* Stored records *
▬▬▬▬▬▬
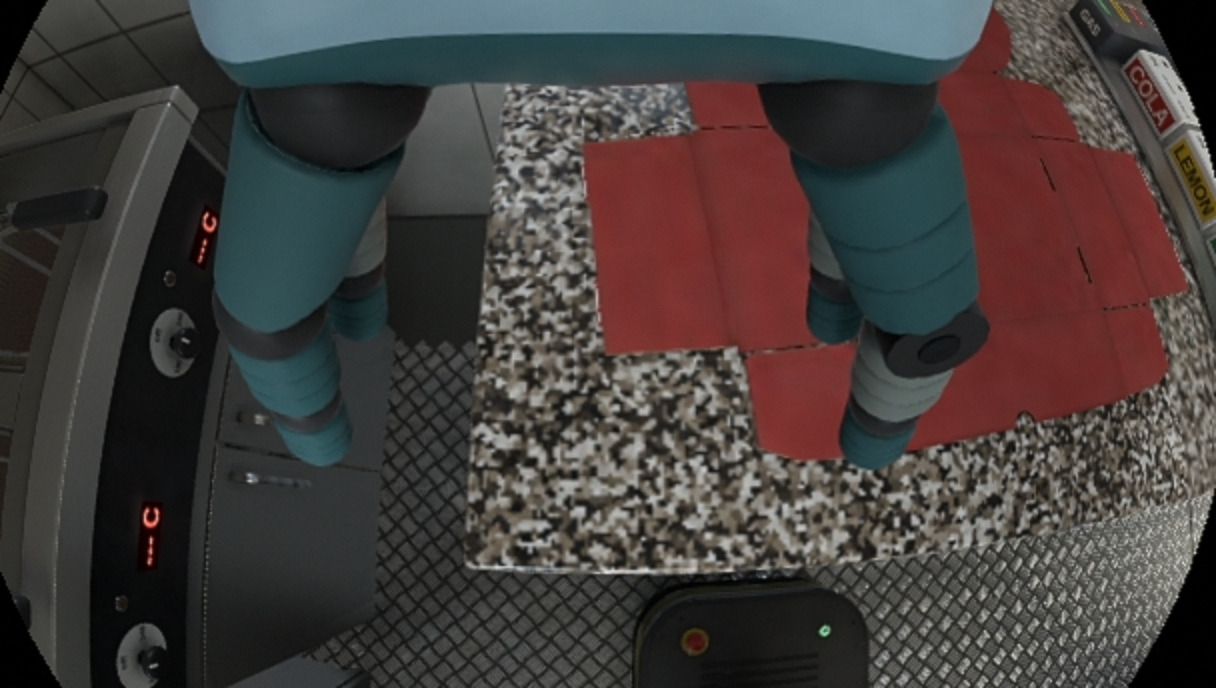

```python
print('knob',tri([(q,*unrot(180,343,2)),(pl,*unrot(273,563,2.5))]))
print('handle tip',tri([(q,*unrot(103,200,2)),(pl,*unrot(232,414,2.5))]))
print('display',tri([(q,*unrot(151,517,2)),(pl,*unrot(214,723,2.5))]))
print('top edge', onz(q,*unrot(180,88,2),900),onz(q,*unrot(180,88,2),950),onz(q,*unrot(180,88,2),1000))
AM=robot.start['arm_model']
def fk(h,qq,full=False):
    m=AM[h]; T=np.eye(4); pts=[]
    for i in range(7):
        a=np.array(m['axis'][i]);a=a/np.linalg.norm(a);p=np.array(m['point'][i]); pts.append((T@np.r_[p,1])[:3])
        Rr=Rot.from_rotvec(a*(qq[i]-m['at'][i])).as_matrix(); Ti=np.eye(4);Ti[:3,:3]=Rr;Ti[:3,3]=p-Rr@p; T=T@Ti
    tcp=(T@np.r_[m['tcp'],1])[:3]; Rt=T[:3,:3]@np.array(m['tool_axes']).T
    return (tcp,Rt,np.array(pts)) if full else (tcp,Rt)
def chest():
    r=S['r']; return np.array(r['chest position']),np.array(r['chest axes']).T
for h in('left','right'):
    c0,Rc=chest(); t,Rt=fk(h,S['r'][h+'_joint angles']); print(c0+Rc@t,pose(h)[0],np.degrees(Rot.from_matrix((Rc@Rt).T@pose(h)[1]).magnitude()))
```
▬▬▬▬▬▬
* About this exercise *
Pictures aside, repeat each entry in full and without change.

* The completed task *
```python
print('knob',tri([(q,*unrot(180,343,2)),(pl,*unrot(273,563,2.5))]))
print('handle tip',tri([(q,*unrot(103,200,2)),(pl,*unrot(232,414,2.5))]))
print('display',tri([(q,*unrot(151,517,2)),(pl,*unrot(214,723,2.5))]))
print('top edge', onz(q,*unrot(180,88,2),900),onz(q,*unrot(180,88,2),950),onz(q,*unrot(180,88,2),1000))
AM=robot.start['arm_model']
def fk(h,qq,full=False):
    m=AM[h]; T=np.eye(4); pts=[]
    for i in range(7):
        a=np.array(m['axis'][i]);a=a/np.linalg.norm(a);p=np.array(m['point'][i]); pts.append((T@np.r_[p,1])[:3])
        Rr=Rot.from_rotvec(a*(qq[i]-m['at'][i])).as_matrix(); Ti=np.eye(4);Ti[:3,:3]=Rr;Ti[:3,3]=p-Rr@p; T=T@Ti
    tcp=(T@np.r_[m['tcp'],1])[:3]; Rt=T[:3,:3]@np.array(m['tool_axes']).T
    return (tcp,Rt,np.array(pts)) if full else (tcp,Rt)
def chest():
    r=S['r']; return np.array(r['chest position']),np.array(r['chest axes']).T
for h in('left','right'):
    c0,Rc=chest(); t,Rt=fk(h,S['r'][h+'_joint angles']); print(c0+Rc@t,pose(h)[0],np.degrees(Rot.from_matrix((Rc@Rt).T@pose(h)[1]).magnitude()))
```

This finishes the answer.